RT students at Boise State University will get the chance to experience some of the world’s most cutting edge technology this semester.
Thanks to Samantha Davis, MS, RRT-NPS, AE-C, they’ll be using the university’s 3D printing capabilities to print neonatal cardiac defects.
“Each group will print a normal heart in addition to their assigned defect,” Davis said. “Each of the hearts are cut into 3-4 slices so the defects within the heart can be easily seen.”
Students in the neonatal/pediatric respiratory course will have several weeks to test and print their models before presenting them to the entire class.
A happy coincidence
How did Davis come up with the idea of using 3D printing with her RT students? The AARC member admits it was “pure coincidence.” She was in the campus library one day and decided to stop by a place that had always piqued her interest.
Called the “MakerLab,” it offers students and professors the chance to work with their hands and their imaginations to create something using new technologies like 3D printing.
“I was introduced to the concept of ‘making’ and got to see all of the great resources available on campus for our students and faculty — all free of charge,” Davis said.
In addition to 3D printing, the lab includes resources for creating videos or podcasts and equipment that can be used to create digital media for patient education.
“It’s a combination of problem solving, practical skill, and creativity,” Davis said. “Making allows you to take the great ideas you have and bring them to life where you can touch them, test them, and make them even better.”
3D printing in particular is a technology that can be used to make anything from toys to complicated body parts like the hearts that will be constructed by the RT students. Simply put, the equipment allows users to create three dimensional images by adding individual layers of material until the object is completed.
“The material is fed into the machine, melted, then deposited onto the plate where the object is created layer by layer,” says Davis.
The National Institutes of Health (NIH) hosts a free online program called 3D Print Exchange that features thousands of ready-to-print files ranging from DNA sequences to body parts. Davis believes the technology holds great potential, not only for medical education, but also for clinical treatment.
“The possibilities are endless,” Davis said. “Outside of the NIH 3D Print Exchange, software exists that can transform various digital media such as CT scans, MRI, etc. into a 3D printing file. We can scan a patient and recreate their exact anatomy quickly, cost effectively, and with extreme accuracy and detail.”
Those models could be invaluable in complex cases. For example, a 3D replica of an anatomical defect that captures the intricate detail of the nerves and vasculature could be created to guide a surgery.
“Imagine how useful that could be in preparing surgeons for a challenging surgical case before they even pick up a scalpel,” Davis said.
Labor of love
The RT students who will take part in the 3D printing exercise will receive a quick training session in the MakerLab before dividing into small groups to create their normal hearts and heart defects.
“Defects are being assigned because, at the time of printing, this will be new information to the students,” Davis said. “They are printing the hearts in advance to use as a supplement to their learning when the time comes.”
She says she spent much of the fall semester working with Amy Vecchione, head of emerging technology and experiential learning at Boise State, to get up to speed on the new technology and perfect the files the class will be using.
“This project has certainly been a labor of love,” Davis said.
Seeking the “ah-ha” moment
It’s also the first time 3D printing will be used by the respiratory program, although other departments on campus have used it before, with great success.
“Elsewhere on campus, students who had access to 3D printed models scored significantly higher when tested on that content compared to students who did not have access to the models,” Davis said.

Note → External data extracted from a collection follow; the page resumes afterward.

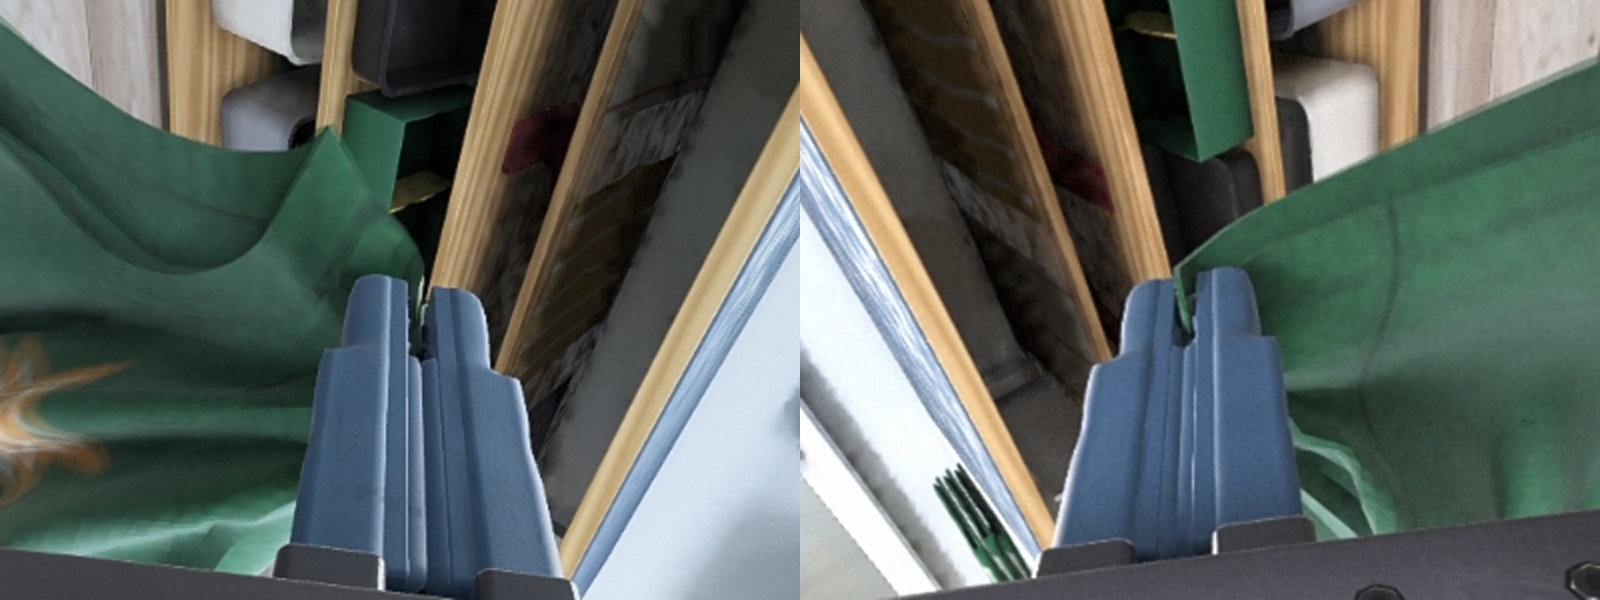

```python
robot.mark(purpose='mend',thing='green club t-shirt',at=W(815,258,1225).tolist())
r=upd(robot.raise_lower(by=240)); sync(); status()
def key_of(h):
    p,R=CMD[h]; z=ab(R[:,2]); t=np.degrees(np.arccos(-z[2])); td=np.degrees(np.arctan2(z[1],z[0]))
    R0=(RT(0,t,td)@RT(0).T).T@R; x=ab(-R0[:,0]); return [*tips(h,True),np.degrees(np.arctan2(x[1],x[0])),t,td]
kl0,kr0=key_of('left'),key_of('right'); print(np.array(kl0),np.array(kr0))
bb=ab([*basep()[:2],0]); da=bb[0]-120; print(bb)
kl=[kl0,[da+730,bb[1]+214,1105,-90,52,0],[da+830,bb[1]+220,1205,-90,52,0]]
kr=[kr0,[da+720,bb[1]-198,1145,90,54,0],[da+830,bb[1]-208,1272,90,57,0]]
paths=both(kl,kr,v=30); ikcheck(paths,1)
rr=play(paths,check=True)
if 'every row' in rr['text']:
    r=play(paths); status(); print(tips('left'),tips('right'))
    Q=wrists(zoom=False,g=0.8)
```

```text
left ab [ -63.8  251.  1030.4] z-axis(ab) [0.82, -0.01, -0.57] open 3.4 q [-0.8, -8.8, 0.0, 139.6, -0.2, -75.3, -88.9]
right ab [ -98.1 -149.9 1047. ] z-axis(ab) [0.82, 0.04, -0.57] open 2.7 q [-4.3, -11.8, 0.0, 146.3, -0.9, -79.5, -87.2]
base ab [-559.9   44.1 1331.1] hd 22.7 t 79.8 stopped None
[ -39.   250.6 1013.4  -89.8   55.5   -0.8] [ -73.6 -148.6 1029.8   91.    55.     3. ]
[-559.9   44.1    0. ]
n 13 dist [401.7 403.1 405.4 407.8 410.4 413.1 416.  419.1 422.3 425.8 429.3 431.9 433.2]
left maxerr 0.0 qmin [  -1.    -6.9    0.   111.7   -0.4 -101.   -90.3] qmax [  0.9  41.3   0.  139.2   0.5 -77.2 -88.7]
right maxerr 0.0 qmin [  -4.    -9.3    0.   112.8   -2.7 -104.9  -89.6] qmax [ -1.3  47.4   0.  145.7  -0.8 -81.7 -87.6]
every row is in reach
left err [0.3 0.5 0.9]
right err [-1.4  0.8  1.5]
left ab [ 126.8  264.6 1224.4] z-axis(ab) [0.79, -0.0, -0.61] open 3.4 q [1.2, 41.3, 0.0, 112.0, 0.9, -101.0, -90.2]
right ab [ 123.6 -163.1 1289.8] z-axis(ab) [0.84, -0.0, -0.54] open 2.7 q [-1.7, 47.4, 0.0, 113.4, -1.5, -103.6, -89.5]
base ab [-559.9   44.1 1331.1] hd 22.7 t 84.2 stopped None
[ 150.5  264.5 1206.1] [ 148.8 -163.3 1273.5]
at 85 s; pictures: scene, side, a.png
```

She believes the biggest benefit for her students, however, will be the ability 3D printing gives them to better understand a difficult concept.
“Countless studies have shown us that engagement, application, and critical thinking are all significantly higher when active-learning strategies are used,” Davis said. “In the past, students have had to learn about neonatal heart defects through reading, discussion, and computer animation.”
Creating 3D printed hearts in the MakerLab will give her students a physical model of each of the main heart defects. They’ll get to see and touch them while engaging in classroom discussion about the challenges each defect presents in terms of oxygenation and ventilation.
“If just one of my students has an ‘ah-ha’ moment from working with their 3D printed heart, then all of my hours spent preparing for this project have been worth it,” Davis said.